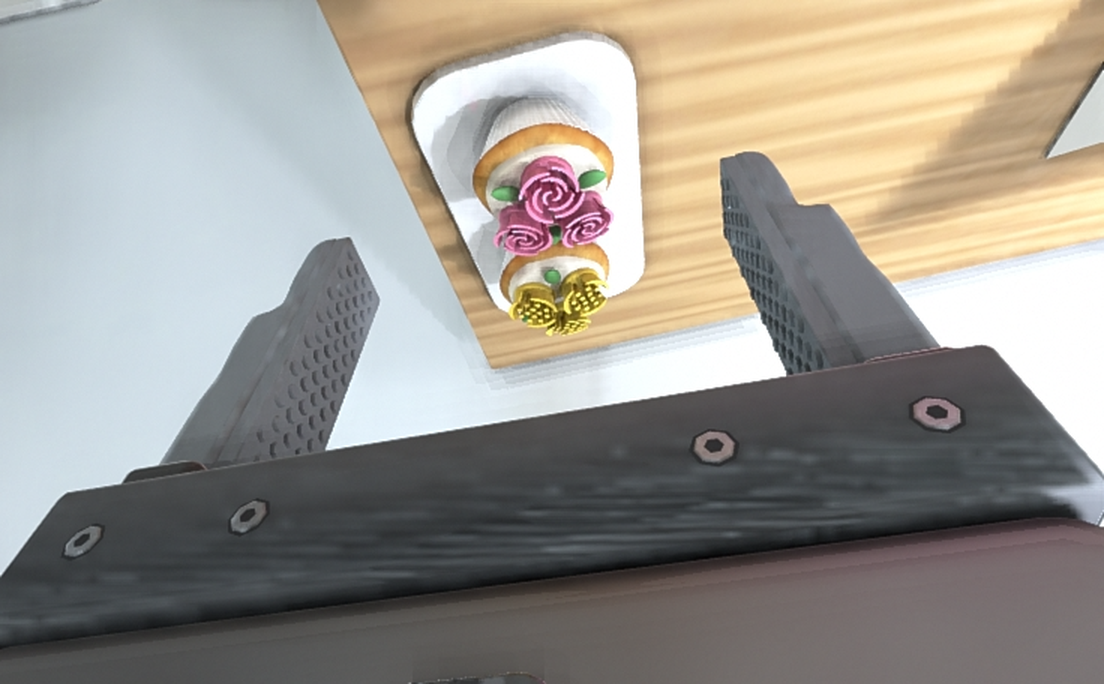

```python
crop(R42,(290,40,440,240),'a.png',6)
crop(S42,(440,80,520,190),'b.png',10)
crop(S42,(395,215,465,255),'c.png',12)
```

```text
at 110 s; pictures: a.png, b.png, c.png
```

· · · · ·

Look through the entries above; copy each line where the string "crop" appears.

crop(R42,(290,40,440,240),'a.png',6)
crop(S42,(440,80,520,190),'b.png',10)
crop(S42,(395,215,465,255),'c.png',12)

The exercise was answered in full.